Five smart tips on setting financial goals

By: |
November 12, 2019 1:55 AM

Setting financial goals early in your career will give you time to draw out detailed plans on how to channelise your savings and investment returns to meet your targets.

Illustration: Shyam Kumar Prasad

Each individual has unique financial goals that should ideally be aligned with his income, age and risk appetite among other things. One needs to identify them according to their requirements and not based on what others are doing. If you’re unsure how to go about making these superlatively important plans, here are some useful tips.

Identify your objectives

Clear objectives with a definite timeframe and value in terms of the money required to achieve them constitutes a financial goal. You must be sure about your short and long-term objectives when setting your goals. For example, you may identify objectives like going on a vacation. Now, estimate the time when you want to go and how much will it cost you. Your plans and research might indicate that you can take 15 days of leave only after a year, and your trip is likely to cost you Rs. 2 lakh. So, your financial goal would be to arrange Rs. 2 lakh in 12 months to go on a vacation. In this way, you can identify all small and big objectives and accordingly define it in terms of financial goals.

Be realistic

Biting more than what you can chew is not suggested when you are about to set financial goals.

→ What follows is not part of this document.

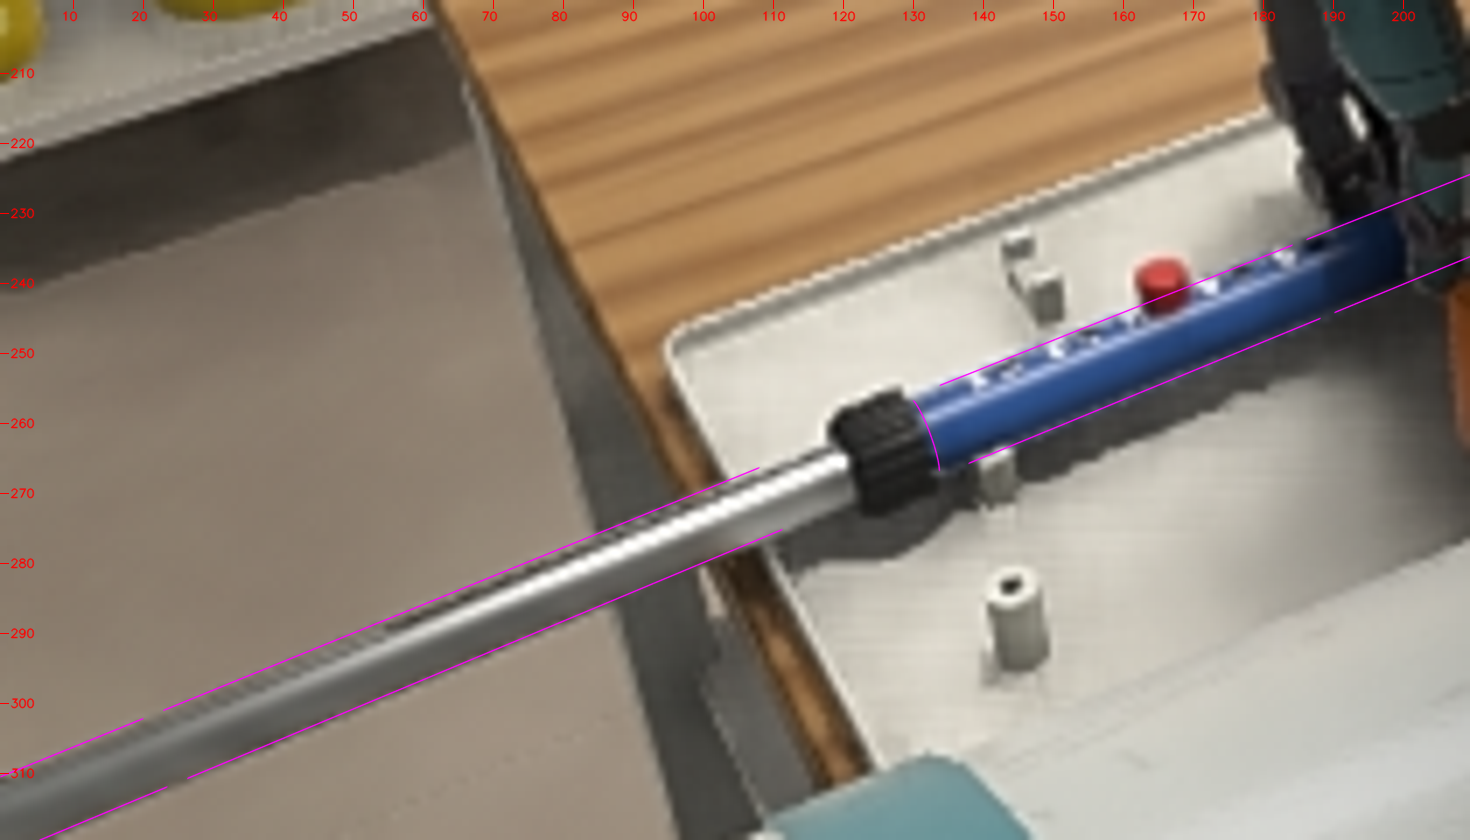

The goal size should be realistic and within your financial capacity so that it can be achieved on time without disturbing other goals. For example, if you have the maximum financial capacity of buying a car of Rs. 10 lakh, but you set the goal of purchasing a car worth Rs. 30 lakh, it will either affect your other goals or you may not be able to achieve such an unrealistic goal. So, assess your financial capacity before deciding the goal.

Segregate and prioritise

While selecting the financial goals, it should be adequately segregated in terms of tenure i.e., short, medium and long-term. Once you segregate your goals, then list it out based on priority. It will help you to focus on such goals first which are more important to you and which you can’t afford to miss out. According to your goal priority, you can plan your investments and savings to achieve such goals.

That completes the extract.